To reduce the risk of catching the virus:

  • Wash your hands with soap and water frequently throughout the day
  • Always have a hand sanitizer gel available to you
  • Use anti-bacterial wipes to wipe down your desk
  • Don’t touch your nose, eyes, or mouth if your hands are not clean

What are the symptoms of Coronavirus?

The symptoms of Coronavirus include:

  • A cough
  • High temperature
  • Shortness of breath

But these symptoms do not necessarily mean you have the illness.

What should you do if you are showing potential symptoms?

The symptoms of Coronavirus are similar to other illnesses that are much more common, such as a cold and flu.

However, with cases on the rise, we all have a duty to take necessary precautions to prevent the spread of the illness.

Government guidelines as of 9:00am on 17th March 2020 are:

  • If you live alone and develop symptoms of a fever or persistent cough, you should stay home for 7 days.
  • If you live with others and one member of the household develops symptoms of a fever or persistent cough then you should all stay home for 14 days.
  • In either of these circumstances you should try to not leave the house at all.  You should try to use friends, neighbours and other family members to supply you with the essentials. 
  • If you do need to go out, then you should limit your contact with others as much as possible.
  • If your symptoms get worse or you are no better after 7 days you should seek medical advice.
  • As much as possible you should try not to contact the NHS but clearly, this does not mean that you should not seek medical help if you need it.  You should use online 111 as much as possible so as to ensure that the resources of the NHS can be used to help those who are the sickest.

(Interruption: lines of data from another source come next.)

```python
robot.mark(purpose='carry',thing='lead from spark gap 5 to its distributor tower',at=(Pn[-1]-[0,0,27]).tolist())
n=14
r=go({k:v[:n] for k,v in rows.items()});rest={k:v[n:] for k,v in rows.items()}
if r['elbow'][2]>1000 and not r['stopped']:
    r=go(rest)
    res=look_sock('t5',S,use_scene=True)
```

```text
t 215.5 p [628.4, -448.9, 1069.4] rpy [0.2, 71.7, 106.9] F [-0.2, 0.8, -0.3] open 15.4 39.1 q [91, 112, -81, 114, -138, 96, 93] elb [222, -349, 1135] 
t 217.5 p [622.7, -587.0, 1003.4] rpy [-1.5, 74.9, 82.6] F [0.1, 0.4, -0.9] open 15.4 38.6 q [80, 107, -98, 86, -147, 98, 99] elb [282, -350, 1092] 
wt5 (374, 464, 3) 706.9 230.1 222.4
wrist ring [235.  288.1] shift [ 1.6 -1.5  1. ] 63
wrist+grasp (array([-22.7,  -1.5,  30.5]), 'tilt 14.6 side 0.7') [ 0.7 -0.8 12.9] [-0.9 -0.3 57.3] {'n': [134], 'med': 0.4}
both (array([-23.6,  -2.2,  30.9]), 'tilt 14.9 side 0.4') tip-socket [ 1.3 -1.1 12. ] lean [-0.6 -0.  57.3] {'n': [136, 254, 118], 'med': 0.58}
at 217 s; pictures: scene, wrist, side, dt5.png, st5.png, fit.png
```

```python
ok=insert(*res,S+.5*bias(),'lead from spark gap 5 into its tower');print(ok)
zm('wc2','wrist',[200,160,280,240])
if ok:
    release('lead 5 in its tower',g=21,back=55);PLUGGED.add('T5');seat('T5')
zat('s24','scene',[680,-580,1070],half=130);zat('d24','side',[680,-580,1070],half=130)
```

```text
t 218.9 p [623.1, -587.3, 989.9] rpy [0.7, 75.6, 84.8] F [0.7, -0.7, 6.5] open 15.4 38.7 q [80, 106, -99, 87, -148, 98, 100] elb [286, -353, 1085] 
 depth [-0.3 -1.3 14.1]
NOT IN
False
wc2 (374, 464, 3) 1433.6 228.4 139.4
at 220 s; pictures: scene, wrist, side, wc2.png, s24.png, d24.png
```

What other measures are in place?

As of yesterday (16th March 2020 at 5pm) the other measures that you should follow are:

  • Everyone should stop non-essential contact with others.
  • People should work from home where they can.
  • People should avoid places like pubs, clubs and theatres where there is a high concentration of people in one place.
  • People should stop all unnecessary travel.

Those at higher risk

You are also at risk of developing more serious complications if you have certain underlying health conditions such as asthma or another lung condition, a weakened immune system, diabetes or heart disease.

If this applies to you and, if you are comfortable doing so, then you should inform your employer.

If you suspect you have the virus, do not go to a GP surgery, pharmacy or hospital. Do all you can to take care of yourself at home.  If you feel that you cannot cope with the symptoms or that they are worsening then you should seek immediate medical help by either calling NHS 111 or, in case of emergency only, calling 999.